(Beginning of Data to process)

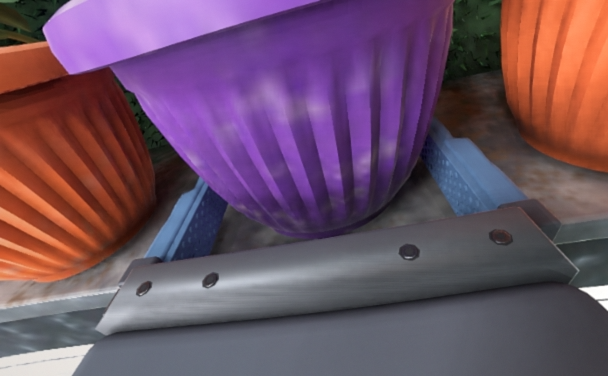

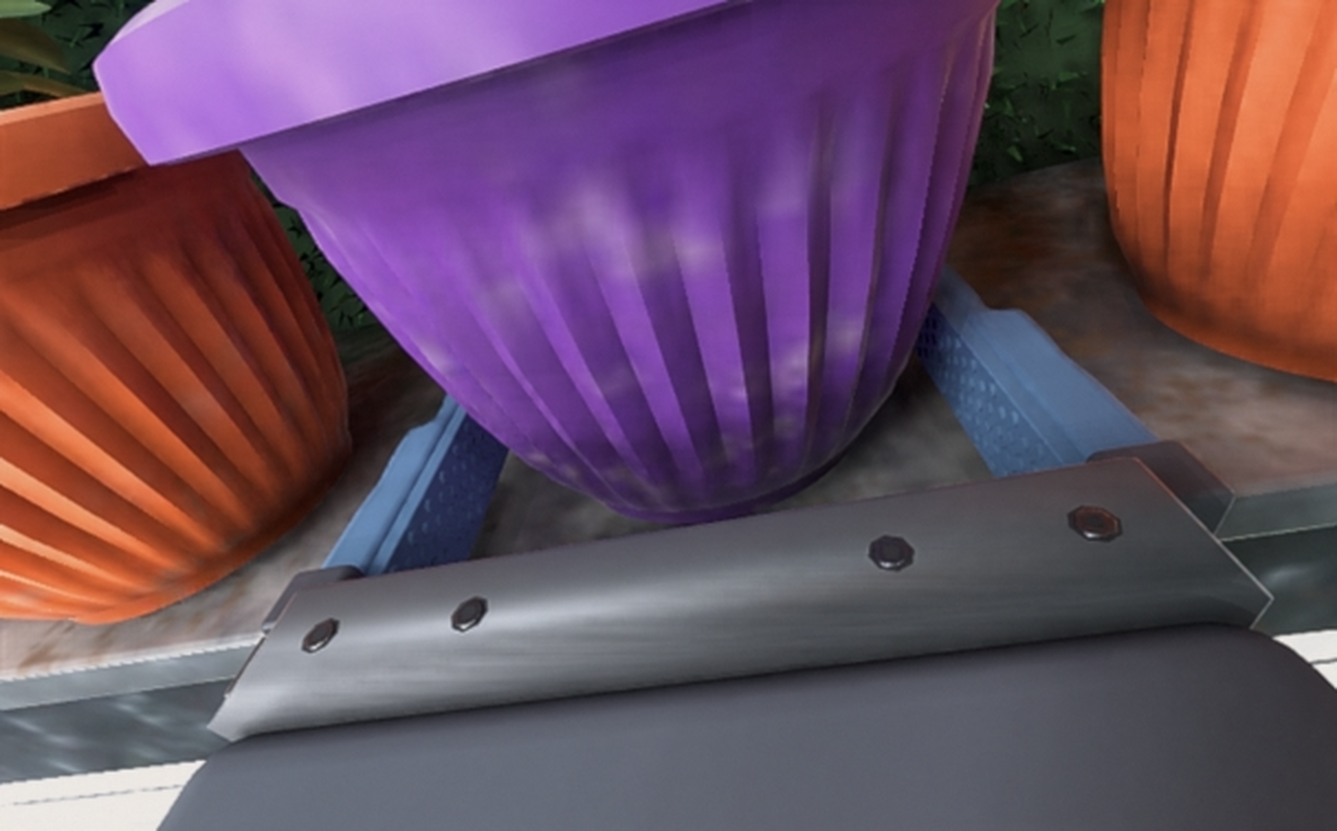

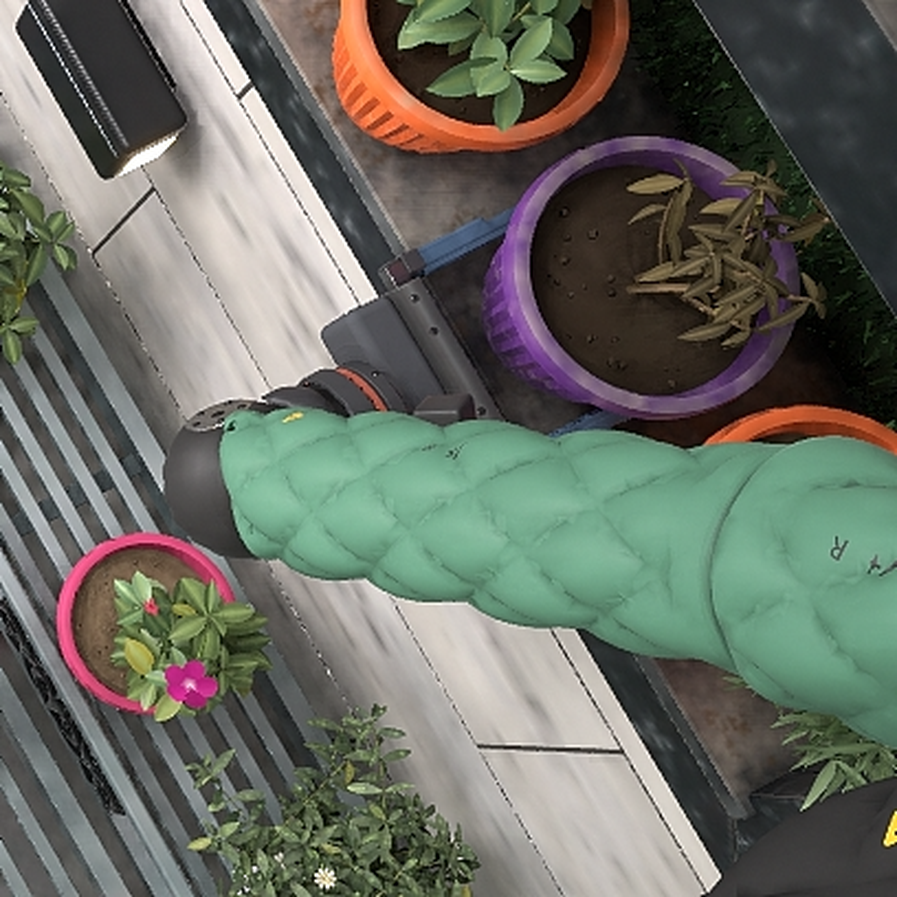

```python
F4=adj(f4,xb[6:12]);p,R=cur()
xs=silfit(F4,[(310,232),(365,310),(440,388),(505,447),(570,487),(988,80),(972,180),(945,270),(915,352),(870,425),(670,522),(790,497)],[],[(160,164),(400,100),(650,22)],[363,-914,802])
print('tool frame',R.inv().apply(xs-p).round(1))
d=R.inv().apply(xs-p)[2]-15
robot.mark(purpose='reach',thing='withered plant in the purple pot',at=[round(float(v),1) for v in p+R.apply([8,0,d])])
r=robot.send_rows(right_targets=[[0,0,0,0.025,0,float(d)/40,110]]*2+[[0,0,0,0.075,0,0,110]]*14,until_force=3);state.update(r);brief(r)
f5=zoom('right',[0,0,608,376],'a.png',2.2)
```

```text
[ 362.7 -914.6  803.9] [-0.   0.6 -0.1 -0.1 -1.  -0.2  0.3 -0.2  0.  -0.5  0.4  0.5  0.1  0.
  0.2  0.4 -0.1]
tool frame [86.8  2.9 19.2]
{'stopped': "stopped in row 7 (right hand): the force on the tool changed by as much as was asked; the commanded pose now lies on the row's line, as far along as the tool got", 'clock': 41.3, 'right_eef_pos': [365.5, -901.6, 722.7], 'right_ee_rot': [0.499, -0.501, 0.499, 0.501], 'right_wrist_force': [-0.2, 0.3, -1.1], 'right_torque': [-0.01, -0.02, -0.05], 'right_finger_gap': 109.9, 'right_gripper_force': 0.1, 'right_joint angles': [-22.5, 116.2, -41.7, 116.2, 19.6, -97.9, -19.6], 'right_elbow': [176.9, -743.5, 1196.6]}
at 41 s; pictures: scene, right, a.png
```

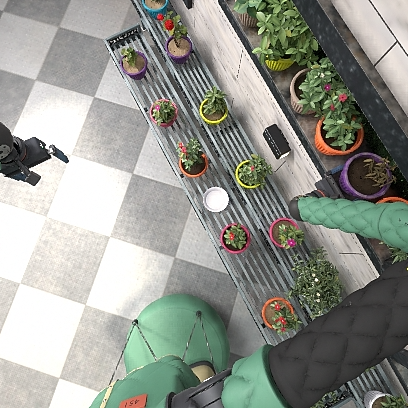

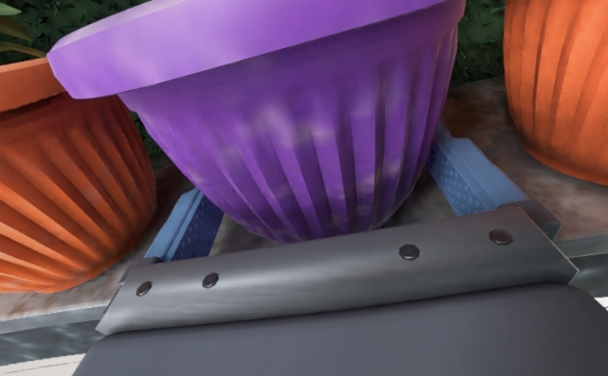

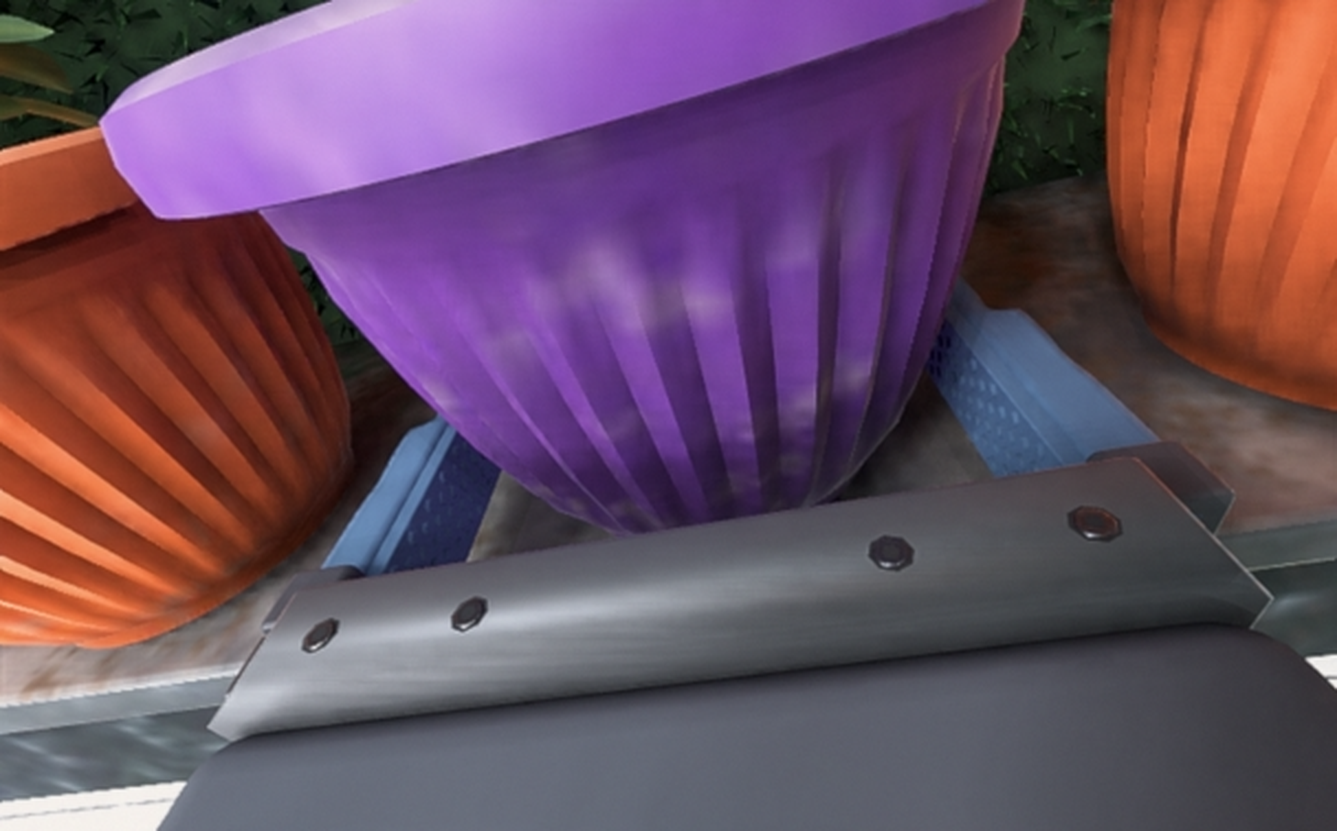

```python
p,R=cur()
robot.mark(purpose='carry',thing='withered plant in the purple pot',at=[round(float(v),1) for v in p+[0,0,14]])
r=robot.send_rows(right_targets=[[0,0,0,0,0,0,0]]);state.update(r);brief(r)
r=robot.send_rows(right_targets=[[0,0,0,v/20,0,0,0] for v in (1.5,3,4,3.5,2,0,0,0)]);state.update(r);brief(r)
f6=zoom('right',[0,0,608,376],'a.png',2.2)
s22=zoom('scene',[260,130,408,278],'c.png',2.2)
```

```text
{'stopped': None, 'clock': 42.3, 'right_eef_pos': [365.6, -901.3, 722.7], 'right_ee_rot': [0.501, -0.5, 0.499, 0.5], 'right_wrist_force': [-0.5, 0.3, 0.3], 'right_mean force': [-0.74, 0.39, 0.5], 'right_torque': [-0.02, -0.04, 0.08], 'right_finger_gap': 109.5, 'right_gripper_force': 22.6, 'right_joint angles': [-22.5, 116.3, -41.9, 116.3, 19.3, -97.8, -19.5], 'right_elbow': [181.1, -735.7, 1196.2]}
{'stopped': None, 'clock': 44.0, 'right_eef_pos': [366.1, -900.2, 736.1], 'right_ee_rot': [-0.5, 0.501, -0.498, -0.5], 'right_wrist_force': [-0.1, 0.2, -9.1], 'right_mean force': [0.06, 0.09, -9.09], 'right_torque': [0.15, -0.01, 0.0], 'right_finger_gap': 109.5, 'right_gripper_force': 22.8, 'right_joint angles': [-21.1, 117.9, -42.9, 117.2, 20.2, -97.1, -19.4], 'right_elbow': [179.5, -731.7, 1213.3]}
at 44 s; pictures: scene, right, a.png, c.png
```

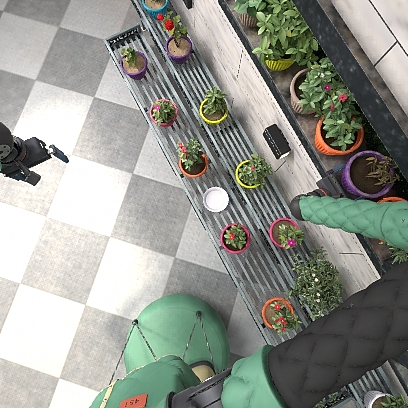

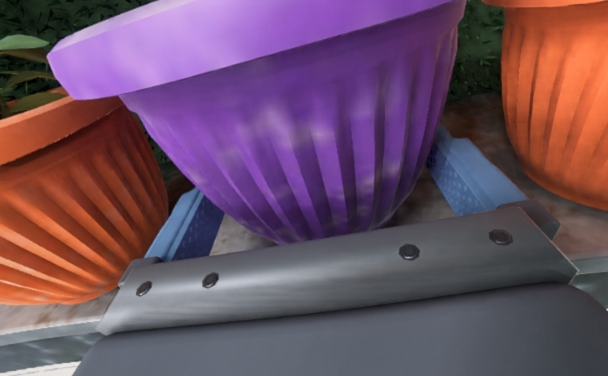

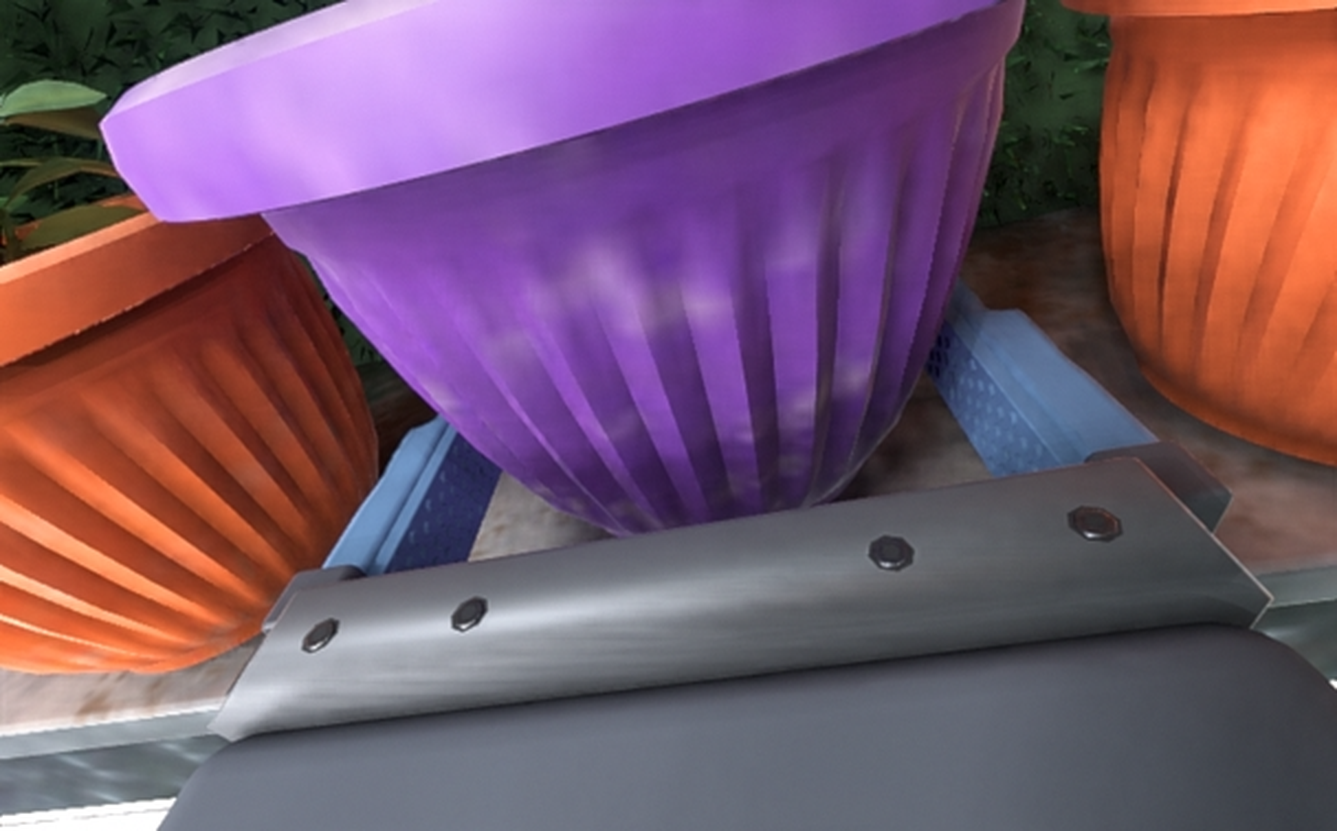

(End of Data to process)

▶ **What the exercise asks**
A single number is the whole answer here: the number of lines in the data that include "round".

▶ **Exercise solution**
3